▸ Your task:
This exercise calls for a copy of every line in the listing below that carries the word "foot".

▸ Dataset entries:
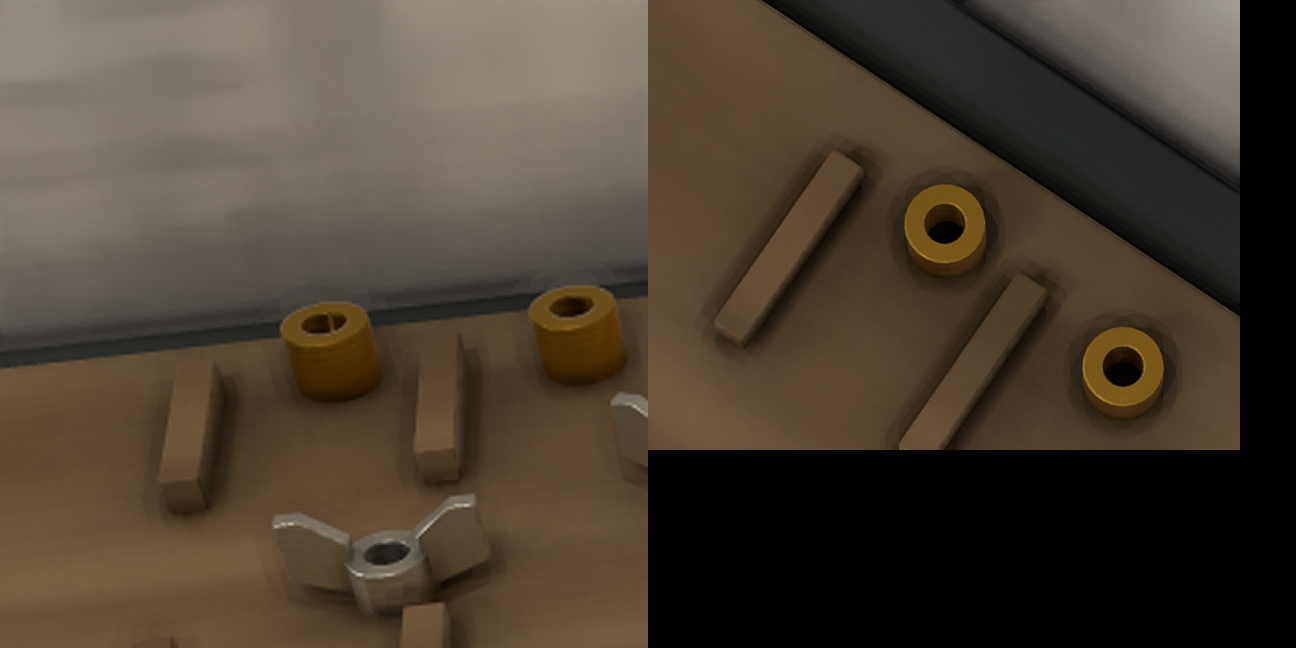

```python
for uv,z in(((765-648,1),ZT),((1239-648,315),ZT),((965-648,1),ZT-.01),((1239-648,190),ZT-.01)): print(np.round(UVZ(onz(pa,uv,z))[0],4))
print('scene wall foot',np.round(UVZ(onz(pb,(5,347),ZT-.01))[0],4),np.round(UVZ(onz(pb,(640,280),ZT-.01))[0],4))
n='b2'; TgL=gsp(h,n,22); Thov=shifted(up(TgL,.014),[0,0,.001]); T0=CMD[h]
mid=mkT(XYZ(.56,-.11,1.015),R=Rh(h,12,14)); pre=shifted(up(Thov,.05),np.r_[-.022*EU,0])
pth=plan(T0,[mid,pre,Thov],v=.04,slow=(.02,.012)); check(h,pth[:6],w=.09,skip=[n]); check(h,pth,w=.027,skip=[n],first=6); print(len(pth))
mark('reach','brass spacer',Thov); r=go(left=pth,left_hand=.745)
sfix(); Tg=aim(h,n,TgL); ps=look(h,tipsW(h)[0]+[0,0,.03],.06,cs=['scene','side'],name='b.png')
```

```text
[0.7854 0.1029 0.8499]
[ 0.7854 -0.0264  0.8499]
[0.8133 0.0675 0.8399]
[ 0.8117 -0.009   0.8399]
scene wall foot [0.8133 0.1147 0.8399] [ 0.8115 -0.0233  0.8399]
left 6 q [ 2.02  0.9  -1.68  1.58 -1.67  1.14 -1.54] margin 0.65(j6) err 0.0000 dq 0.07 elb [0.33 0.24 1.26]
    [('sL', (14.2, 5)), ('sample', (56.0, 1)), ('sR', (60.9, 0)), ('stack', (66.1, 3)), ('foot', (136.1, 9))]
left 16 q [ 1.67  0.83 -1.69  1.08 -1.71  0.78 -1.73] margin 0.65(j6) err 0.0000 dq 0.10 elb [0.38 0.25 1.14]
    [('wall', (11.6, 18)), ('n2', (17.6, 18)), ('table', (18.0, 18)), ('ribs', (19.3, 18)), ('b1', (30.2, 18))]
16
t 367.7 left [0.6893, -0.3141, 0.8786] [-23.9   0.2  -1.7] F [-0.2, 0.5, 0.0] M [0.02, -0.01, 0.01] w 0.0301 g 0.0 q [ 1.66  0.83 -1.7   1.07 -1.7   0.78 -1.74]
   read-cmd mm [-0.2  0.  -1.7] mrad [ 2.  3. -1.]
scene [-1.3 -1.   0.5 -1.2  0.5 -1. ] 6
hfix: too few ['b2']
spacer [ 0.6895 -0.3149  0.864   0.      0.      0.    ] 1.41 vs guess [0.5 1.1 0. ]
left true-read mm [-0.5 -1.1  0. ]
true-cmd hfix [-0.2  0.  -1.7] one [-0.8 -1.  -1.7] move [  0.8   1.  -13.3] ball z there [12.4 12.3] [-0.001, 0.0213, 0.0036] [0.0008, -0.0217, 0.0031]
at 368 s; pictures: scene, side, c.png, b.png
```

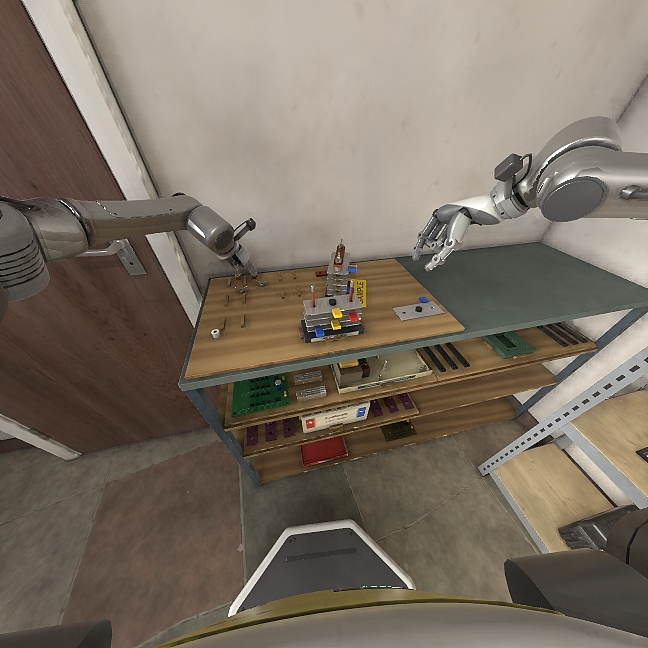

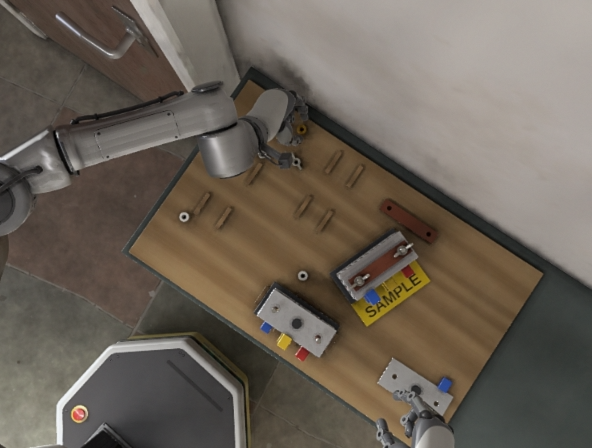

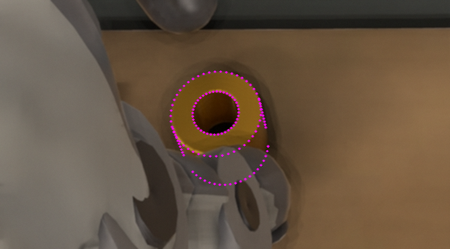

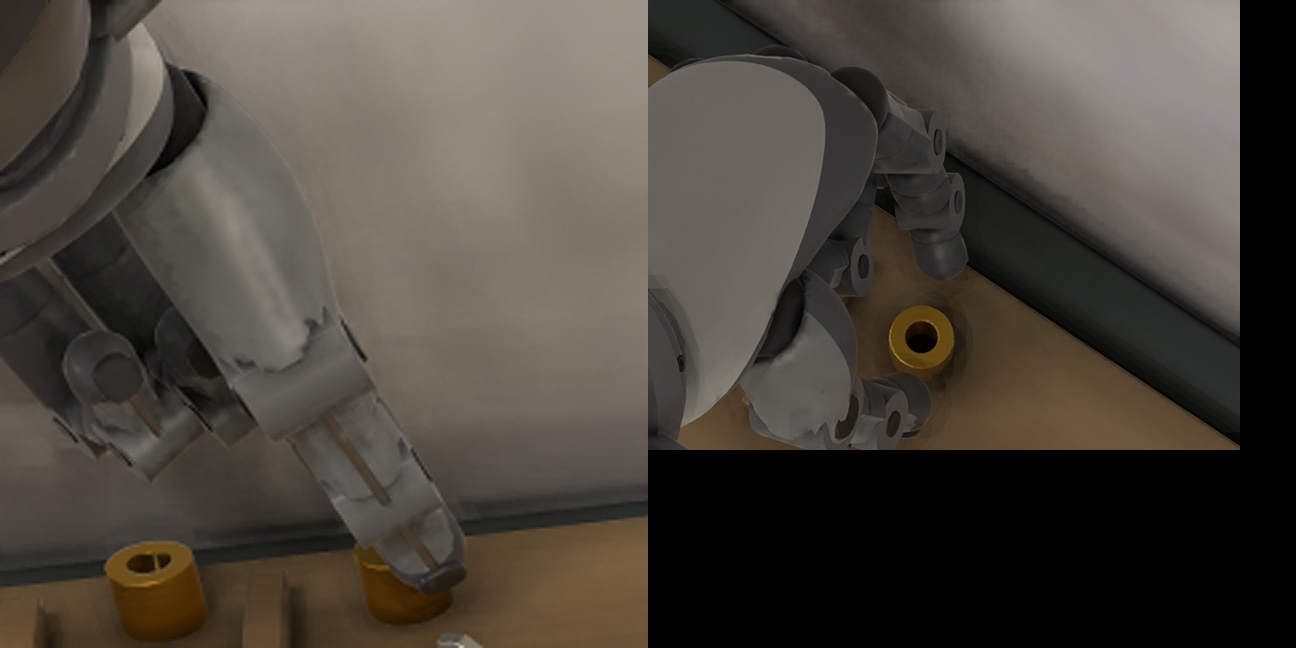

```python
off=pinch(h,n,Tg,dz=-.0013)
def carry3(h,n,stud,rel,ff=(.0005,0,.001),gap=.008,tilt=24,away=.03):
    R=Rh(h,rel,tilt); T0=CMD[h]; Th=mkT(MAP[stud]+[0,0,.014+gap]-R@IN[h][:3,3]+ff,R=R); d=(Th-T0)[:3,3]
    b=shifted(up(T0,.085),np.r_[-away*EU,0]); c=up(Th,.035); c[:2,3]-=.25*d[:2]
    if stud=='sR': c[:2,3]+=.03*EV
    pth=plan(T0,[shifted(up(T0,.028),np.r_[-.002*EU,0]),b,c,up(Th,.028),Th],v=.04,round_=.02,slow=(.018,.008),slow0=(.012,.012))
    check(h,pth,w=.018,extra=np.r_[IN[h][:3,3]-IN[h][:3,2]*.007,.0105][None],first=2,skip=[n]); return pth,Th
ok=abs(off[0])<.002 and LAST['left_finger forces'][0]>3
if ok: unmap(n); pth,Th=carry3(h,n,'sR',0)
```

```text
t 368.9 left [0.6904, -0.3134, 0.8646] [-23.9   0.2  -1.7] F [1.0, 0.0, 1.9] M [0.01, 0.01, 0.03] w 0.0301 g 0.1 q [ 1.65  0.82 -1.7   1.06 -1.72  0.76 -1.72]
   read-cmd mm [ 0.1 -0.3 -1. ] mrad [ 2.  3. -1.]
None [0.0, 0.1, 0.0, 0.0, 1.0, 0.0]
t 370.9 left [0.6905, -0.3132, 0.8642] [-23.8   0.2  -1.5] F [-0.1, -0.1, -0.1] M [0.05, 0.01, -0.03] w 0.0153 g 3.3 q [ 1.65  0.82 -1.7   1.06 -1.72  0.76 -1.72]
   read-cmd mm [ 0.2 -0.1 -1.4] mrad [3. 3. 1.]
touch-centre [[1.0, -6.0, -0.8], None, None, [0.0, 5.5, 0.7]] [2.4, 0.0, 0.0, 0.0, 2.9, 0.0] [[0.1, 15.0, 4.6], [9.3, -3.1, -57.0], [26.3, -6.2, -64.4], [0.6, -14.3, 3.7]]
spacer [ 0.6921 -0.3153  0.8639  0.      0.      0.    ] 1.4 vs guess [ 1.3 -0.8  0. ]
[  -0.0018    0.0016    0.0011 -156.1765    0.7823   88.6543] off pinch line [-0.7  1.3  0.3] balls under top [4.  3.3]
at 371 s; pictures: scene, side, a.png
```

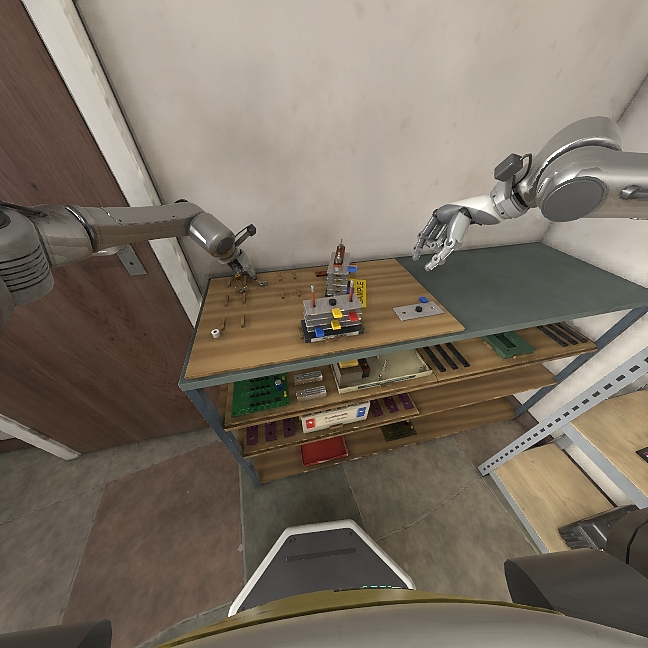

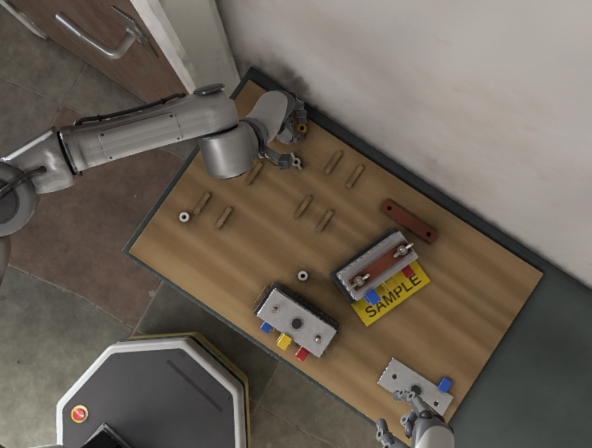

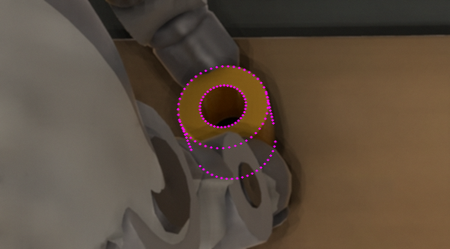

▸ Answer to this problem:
print('scene wall foot',np.round(UVZ(onz(pb,(5,347),ZT-.01))[0],4),np.round(UVZ(onz(pb,(640,280),ZT-.01))[0],4))
scene wall foot [0.8133 0.1147 0.8399] [ 0.8115 -0.0233  0.8399]
    [('sL', (14.2, 5)), ('sample', (56.0, 1)), ('sR', (60.9, 0)), ('stack', (66.1, 3)), ('foot', (136.1, 9))]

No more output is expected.